Multiple large-scale networks populate human association cortex. Here we explored the functional properties of these networks by exploiting trial-to-trial variation in component processing demands. In two behavioral studies (N=136 and N=238), participants quantified strategies used to solve individual task trials that spanned remembering, imagining future scenarios, and various control trials. These trials were also all scanned in an independent sample of functional MRI participants (N=10), each with sufficient data to precisely define within-individual networks. Stable latent factors varied across trials and correlated with trial-level functional responses selectively across networks.

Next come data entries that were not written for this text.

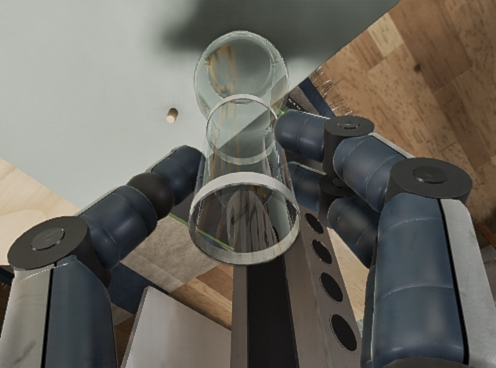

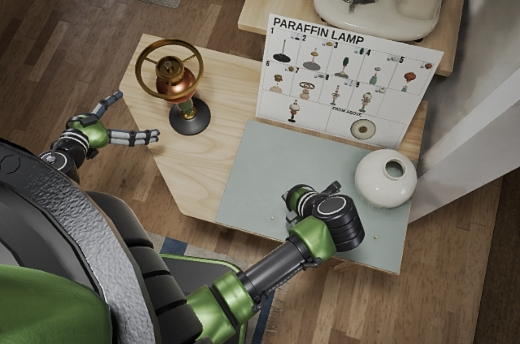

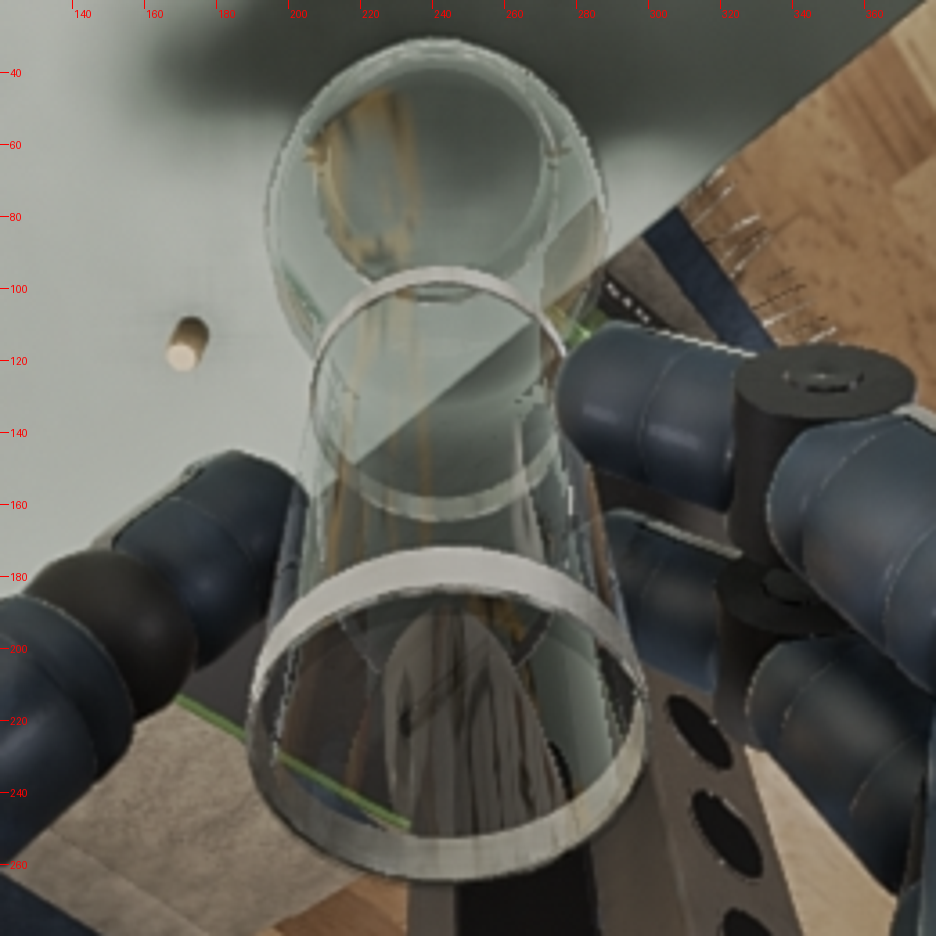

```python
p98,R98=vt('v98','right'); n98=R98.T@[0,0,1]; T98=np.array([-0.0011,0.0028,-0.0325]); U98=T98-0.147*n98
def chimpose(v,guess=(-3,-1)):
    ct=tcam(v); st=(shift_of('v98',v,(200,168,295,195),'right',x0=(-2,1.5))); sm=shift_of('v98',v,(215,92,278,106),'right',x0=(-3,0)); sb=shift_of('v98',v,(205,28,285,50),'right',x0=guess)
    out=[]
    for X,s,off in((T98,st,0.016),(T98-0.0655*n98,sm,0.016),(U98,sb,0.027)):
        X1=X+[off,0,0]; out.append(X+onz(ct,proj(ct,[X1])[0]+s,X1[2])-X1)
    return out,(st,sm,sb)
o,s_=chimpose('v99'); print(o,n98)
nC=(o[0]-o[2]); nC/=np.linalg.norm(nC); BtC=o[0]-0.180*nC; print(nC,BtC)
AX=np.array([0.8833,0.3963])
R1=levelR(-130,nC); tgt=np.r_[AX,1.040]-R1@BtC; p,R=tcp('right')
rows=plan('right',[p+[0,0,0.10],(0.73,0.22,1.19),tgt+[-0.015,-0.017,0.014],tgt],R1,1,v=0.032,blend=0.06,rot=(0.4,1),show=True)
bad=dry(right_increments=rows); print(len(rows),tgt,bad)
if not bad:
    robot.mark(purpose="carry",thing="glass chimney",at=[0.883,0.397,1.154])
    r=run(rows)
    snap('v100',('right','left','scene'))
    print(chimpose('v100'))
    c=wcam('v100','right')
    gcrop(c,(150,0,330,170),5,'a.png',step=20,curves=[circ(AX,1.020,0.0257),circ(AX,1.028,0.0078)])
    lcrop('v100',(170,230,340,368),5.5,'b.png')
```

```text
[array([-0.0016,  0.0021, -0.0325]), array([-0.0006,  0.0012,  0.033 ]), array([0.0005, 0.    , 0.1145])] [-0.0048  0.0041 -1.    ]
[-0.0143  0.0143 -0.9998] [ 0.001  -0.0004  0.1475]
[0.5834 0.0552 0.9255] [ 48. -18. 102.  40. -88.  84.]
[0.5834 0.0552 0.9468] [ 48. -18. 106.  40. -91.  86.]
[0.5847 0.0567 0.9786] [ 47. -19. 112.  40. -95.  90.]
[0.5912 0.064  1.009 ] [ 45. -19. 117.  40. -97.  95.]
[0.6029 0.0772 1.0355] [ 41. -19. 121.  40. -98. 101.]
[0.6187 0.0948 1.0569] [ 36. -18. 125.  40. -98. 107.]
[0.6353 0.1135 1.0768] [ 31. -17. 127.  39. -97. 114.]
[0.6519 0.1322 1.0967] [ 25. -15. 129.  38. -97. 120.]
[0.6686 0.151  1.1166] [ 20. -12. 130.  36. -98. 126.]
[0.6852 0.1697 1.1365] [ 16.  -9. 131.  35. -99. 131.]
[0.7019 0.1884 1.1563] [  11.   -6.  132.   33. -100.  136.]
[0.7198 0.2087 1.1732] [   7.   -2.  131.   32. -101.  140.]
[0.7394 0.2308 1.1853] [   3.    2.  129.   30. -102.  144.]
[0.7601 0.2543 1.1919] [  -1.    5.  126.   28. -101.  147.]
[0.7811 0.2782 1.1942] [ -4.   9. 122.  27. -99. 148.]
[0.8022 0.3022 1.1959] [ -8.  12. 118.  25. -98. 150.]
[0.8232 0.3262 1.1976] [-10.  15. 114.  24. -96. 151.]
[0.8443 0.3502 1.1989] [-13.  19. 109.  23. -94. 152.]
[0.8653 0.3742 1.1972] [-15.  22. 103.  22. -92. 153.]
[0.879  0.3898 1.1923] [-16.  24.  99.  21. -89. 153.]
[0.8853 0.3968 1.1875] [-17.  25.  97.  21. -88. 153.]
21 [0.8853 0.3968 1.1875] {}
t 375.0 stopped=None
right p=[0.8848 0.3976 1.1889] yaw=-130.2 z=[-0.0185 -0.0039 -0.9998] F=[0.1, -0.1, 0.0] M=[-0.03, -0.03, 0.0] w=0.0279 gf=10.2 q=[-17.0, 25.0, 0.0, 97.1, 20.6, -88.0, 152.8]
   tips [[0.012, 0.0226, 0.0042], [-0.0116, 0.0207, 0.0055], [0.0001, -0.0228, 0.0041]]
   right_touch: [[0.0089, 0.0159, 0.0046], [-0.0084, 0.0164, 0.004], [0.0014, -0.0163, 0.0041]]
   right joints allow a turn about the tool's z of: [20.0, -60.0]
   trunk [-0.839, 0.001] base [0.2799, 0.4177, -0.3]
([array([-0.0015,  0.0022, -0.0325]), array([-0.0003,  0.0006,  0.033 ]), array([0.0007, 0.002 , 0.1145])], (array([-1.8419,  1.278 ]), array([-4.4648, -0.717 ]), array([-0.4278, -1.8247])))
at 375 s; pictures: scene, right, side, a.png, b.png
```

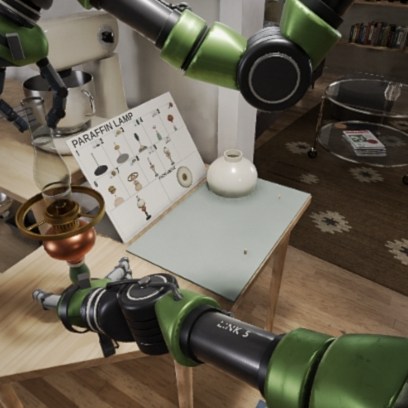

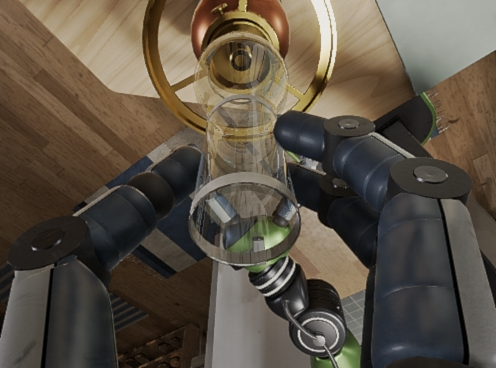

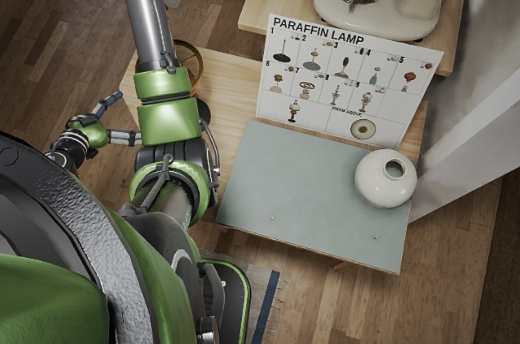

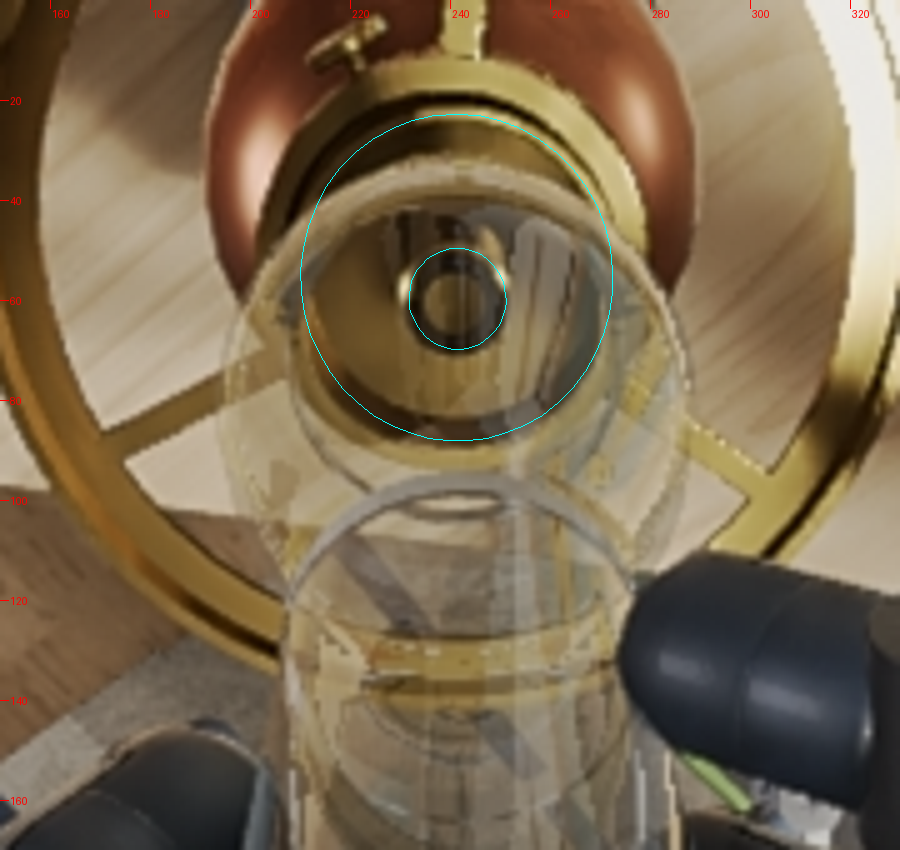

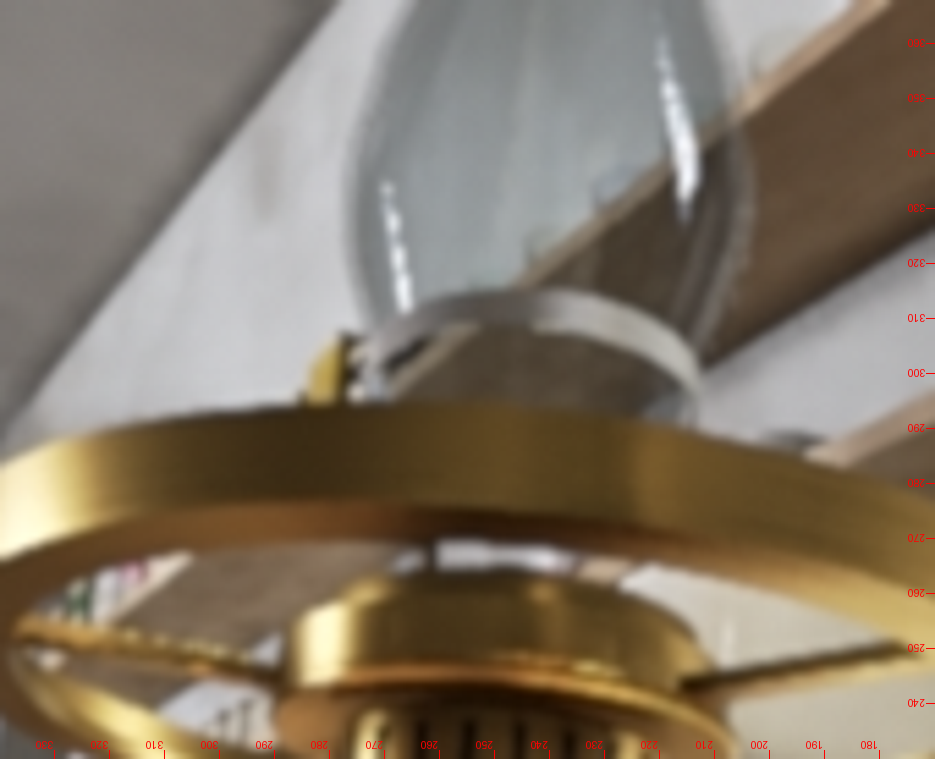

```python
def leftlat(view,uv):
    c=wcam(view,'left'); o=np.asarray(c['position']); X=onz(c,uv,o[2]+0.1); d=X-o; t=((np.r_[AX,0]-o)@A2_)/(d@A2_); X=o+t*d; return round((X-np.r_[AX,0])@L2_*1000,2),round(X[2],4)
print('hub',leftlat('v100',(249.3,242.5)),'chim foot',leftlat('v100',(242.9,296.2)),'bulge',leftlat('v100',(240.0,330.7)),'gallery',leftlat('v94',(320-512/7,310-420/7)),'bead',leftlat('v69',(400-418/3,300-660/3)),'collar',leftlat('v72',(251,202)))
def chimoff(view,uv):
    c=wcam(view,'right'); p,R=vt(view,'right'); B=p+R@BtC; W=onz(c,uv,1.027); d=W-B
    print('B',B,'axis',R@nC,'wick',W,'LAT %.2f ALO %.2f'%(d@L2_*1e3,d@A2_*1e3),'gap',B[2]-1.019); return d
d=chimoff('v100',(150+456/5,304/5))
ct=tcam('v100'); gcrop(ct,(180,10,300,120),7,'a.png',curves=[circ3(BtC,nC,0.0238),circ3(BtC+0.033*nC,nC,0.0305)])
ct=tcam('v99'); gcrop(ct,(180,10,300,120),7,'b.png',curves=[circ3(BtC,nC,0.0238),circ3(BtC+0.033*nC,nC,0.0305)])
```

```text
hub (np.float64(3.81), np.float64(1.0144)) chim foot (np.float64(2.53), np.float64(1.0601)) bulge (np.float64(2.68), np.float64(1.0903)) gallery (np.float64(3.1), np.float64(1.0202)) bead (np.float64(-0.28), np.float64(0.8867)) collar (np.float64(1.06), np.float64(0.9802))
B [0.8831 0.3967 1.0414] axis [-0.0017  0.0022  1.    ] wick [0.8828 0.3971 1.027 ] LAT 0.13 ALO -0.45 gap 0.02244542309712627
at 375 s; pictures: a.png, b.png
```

One network linked to parahippocampal cortex, labeled Default Network A (DN-A), tracked scene construction, including for control trials that possessed minimal episodic memory demands. To the degree a trial encouraged participants to construct a mental scene with vivid imagery and awareness about spatial locations of objects or places, the response in DN-A increased. The juxtaposed Default Network B (DN-B) showed no such response but varied in relation to social processing demands. Another adjacent network, labeled Frontoparietal Network B (FPN-B), robustly correlated with trial difficulty. These results support that DN-A and DN-B are specialized networks differentially supporting information processing within spatial and social domains. Both networks are dissociable from a closely juxtaposed domain-general control network that tracks cognitive effort.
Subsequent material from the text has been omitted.